The use of a Pokémon GO Plus accessory can be determined by the presence of the pgp.xml file within the sp directory in the application. This artifact contains the Bluetooth MAC address of the Pokémon GO Plus accessory and the Bluetooth encryption key. Using the Bluetooth MAC address, it is possible to determine which Pokémon GO Plus accessory was connected to the phone, as this should be unique for each device. This research has determined that the use of the Pokémon GO Plus accessory does not have any effects on the session information generated by the Upsight platform or on the timestamps of the files within the bundles directory. In other words, provided the application was not brought back into the foreground of the mobile device, the Pokémon GO Plus accessory will not cause the session or geolocation information recorded by the Upsight platform to be updated. Furthermore, any new “bundles” required will be downloaded when the application is brought back into the foreground of the mobile device. Other forensically-relevant information includes the email address of the account holder, which can be found within the accountName value.
The results of this research were utilized to create an analysis application that can assist an investigator by parsing the relevant information from the Pokémon GO application files and present it to the investigator in an easy-to-read format. The analysis application provides the investigator with all of the session information contained within the upsight.xml file, the email address associated with the user’s account and an easy means to map any geolocation information discovered within the application. The data that this application was able to retrieve were compared to the data presented to the investigator by Cellebrite’s UFED Physical Analyzer.
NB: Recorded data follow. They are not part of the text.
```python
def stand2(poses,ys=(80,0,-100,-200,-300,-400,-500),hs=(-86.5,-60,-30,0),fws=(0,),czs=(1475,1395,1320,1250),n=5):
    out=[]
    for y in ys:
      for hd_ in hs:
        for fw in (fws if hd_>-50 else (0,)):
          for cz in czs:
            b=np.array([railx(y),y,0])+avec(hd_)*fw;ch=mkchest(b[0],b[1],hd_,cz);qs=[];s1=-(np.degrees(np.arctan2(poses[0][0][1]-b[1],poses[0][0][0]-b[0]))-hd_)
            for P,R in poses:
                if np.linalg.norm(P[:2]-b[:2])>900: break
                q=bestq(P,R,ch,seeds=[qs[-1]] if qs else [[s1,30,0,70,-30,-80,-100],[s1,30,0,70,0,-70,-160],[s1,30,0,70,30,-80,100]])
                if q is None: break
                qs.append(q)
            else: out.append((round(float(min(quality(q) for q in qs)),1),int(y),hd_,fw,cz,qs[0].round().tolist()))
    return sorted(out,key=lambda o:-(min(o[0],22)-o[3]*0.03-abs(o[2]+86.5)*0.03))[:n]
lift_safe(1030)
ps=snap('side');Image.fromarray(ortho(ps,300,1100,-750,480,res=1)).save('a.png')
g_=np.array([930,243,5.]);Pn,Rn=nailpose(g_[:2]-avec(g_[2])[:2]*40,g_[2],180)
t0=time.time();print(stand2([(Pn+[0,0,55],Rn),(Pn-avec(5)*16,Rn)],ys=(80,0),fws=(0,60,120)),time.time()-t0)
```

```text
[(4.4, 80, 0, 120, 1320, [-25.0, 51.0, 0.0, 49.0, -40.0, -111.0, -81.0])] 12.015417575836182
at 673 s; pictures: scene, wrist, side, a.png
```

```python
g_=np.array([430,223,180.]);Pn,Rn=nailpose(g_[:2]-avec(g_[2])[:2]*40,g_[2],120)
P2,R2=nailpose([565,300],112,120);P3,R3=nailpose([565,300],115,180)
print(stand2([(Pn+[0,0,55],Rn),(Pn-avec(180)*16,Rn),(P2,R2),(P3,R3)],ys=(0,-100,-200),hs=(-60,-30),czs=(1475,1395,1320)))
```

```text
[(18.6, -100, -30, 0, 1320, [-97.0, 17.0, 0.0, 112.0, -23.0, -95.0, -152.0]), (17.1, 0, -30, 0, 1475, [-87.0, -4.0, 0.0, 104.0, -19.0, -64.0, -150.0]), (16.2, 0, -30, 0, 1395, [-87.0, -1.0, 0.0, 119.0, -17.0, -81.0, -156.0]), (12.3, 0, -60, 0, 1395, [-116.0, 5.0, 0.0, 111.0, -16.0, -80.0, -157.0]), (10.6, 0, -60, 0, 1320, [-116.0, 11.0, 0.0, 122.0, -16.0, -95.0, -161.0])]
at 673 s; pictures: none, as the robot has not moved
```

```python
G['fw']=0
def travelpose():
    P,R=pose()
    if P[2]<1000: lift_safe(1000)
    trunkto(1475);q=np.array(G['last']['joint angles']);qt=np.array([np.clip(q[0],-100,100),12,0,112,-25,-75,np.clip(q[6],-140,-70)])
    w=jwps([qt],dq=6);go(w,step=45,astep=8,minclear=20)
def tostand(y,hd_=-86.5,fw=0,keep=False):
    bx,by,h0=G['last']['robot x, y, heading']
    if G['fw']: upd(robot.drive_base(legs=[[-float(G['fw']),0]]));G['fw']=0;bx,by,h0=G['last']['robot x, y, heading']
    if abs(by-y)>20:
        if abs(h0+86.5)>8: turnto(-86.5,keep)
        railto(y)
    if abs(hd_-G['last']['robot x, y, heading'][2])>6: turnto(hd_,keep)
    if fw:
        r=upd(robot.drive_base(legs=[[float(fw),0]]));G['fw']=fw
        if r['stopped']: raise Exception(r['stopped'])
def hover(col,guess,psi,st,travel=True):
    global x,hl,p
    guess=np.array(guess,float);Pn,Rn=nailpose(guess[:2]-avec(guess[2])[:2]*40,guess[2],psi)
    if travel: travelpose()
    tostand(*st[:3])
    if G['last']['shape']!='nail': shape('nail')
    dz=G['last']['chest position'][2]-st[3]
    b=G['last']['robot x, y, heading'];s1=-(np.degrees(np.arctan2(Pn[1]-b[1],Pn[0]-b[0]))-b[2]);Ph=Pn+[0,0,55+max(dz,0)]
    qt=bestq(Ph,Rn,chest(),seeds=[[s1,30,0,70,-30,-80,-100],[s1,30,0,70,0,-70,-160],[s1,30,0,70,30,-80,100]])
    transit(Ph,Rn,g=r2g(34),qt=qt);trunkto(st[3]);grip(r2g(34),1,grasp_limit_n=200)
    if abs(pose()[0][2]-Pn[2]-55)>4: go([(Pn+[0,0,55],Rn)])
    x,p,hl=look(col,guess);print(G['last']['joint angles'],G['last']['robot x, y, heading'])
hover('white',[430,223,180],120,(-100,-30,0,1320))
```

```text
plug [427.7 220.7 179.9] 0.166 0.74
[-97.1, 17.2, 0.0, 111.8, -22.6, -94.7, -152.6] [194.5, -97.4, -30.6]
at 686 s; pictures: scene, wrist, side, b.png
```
In comparison, the only information that was automatically presented to the investigator with Physical Analyzer was the email address associated with the user account. The session information contained within the upsight.xml file was not included within the time created by Physical Analyzer. Furthermore, the geolocation information in the upsight database was not presented to the investigator either.
The artifacts contained in the Pokémon GO application should periodically be reanalyzed as the application is still under development, and new features and bug fixes are being introduced with each update. These updates could change the artifacts contained within the application or present new artifacts that provide additional information. Future development within the analysis application should focus on the creation of a logging and reporting system that is specific to each case. This would provide the investigator with an easy means to get information out of the analysis application. Additional work should focus on the creation of fully dynamic maps, the creation of additional file viewing options and adding file content searching capabilities.